We consider the special characteristics of wireless networks that may impact the energy efficiency of MCC in two aspects: i) long-tail problem at the wireless interface, i.e., the cellular radio interface stays in the high-power state for some time after each data transmission, and ii) quality of the wireless link, which may be highly dynamic due to various environmental factors.
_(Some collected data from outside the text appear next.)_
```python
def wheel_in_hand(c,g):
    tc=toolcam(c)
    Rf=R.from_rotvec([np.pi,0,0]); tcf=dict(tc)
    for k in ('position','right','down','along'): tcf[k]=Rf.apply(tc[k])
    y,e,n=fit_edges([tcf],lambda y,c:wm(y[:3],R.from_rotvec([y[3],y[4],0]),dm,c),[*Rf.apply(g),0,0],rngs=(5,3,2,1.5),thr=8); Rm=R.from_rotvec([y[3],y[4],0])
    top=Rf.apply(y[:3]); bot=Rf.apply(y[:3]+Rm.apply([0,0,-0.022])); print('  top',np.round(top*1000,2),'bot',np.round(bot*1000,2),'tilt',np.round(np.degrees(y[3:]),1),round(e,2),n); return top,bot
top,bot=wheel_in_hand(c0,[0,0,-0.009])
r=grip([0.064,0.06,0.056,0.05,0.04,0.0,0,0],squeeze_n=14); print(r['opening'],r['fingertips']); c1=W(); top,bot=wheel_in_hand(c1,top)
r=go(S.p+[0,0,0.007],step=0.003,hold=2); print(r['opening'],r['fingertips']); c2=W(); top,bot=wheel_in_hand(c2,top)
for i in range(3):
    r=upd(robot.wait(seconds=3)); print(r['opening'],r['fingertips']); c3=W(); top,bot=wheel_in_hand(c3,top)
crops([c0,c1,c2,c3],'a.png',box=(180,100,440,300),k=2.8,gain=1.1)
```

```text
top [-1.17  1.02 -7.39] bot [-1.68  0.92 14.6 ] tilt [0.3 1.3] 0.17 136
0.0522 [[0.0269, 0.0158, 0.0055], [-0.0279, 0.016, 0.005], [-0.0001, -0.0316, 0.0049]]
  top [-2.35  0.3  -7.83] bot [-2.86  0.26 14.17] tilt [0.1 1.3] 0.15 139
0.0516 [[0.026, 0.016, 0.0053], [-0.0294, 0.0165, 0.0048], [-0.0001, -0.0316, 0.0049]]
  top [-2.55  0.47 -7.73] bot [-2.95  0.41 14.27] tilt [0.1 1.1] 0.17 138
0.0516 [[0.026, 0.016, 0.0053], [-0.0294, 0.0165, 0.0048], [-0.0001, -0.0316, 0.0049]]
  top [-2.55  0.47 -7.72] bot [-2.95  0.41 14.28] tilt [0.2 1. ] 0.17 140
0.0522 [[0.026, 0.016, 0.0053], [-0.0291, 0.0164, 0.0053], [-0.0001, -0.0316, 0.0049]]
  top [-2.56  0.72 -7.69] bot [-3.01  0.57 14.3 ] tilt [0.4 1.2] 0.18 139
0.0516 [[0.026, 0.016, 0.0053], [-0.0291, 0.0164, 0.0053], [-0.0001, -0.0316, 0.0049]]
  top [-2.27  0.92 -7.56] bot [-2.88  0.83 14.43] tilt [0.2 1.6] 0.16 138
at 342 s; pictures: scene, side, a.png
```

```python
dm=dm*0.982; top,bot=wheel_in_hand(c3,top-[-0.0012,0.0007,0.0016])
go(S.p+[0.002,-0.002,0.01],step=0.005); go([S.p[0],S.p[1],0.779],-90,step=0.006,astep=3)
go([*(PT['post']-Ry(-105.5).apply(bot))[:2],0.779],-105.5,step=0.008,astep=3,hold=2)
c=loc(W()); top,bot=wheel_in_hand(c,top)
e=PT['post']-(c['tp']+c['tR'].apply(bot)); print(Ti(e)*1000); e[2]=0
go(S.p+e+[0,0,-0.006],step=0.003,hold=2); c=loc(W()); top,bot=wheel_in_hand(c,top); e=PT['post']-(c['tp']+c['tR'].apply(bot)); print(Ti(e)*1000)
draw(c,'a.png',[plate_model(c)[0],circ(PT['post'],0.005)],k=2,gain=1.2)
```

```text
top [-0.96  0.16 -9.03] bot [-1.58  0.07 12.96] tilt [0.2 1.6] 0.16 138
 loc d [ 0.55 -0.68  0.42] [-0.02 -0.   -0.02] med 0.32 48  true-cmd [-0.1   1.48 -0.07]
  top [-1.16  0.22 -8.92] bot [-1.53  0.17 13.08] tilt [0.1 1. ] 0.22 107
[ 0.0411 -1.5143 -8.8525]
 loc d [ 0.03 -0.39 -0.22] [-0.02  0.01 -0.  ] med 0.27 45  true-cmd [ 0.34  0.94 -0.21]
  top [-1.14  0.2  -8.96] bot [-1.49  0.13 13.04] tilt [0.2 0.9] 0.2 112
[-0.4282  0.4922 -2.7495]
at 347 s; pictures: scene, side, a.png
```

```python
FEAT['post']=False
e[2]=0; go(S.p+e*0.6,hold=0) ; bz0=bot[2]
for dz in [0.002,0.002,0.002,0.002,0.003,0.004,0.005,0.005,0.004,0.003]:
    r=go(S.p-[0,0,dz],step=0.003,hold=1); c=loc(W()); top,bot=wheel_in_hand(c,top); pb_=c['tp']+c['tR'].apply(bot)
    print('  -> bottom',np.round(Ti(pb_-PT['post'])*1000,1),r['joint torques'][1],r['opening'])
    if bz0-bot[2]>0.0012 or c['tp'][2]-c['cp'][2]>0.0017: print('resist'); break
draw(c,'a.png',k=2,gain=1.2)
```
My work incorporates both aspects to ensure that each program state is transmitted to the cloud in the most energy-efficient manner.

First, my team developed efficient techniques and distributed algorithms to reduce the energy consumed during tail times with respect to the performance requirements of mobile applications. Existing work reduces the tail energy by deferring transmissions of program states and sending them as bundles, but greatly increases the response time of mobile applications.To address this problem, we first propose to decide whether a mobile program should be executed locally or remotely, to minimize the energy consumption without deferring the program execution. Such decision is made according to the amount of tail energy incurred by the transmission of program states [ICNP15]. Afterwards, based on these decisions of remote program execution, we further reduce the tail energy by deferring the execution of a mobile application within its delay constraint and scheduling the transmissions of program states accordingly. Such scheduling can be done by either an offline dynamic programming algorithm that ensures the global optimality, or an online probabilistic algorithm based on predictions of program executions [INFOCOM16].

Second, our research aims to mitigate the impact of wireless link quality on both energy and performance in MCC. When the wireless link quality degrades, the amount of data being transmitted via wireless links will be limited to save energy. In this case, we preserve the mobile application performance by only transmitting the most important program states and maximizing the amount of mobile programs being executed at the remote cloud. Being different from existing work which determines the importance of a program state solely from the program's computational complexity, we will develop fine-grained program parsing techniques to evaluate the importance
of each memory field in a program state to executing other programs. Application partitioning strategy will then be developed based on the importance of program states.

Selected publications:

  1. Interconnecting Heterogeneous Devices in the Personal Mobile Cloud [pdf]
    Yong Li and Wei Gao, in Proceedings of the 36th IEEE Conference on Computer Communications (INFOCOM), 2017.
    (Acceptance Ratio: 292/1395=20.9%)

  2. Application-Aware Traffic Scheduling for Workload Offloading in Mobile Clouds [pdf][slides]
    Liang Tong and Wei Gao, in Proceedings of the 35th IEEE Conference on Computer Communications (INFOCOM), 2016.
    (Acceptance Ratio: 300/1644=18.25%)

  3. Energy-Efficient Computation Offloading in Cellular Networks [pdf]
    Yeli Geng, Wenjie Hu, Yi Yang, Wei Gao and Guohong Cao, in Proceedings of the 23rd IEEE International Conference on Network Protocols (ICNP), 2015.
    (Acceptance Ratio: 38/187=20.3%)


Acknowledgement

This project is supported in part by the U.S. National Science Foundation (NSF) under the grants CNS-1456656 (project website) and CNS-1526769 (project website). Any opinions, findings, and conclusions or recommendations expressed in this material are those of the author(s) and do not necessarily reflect the views of the NSF.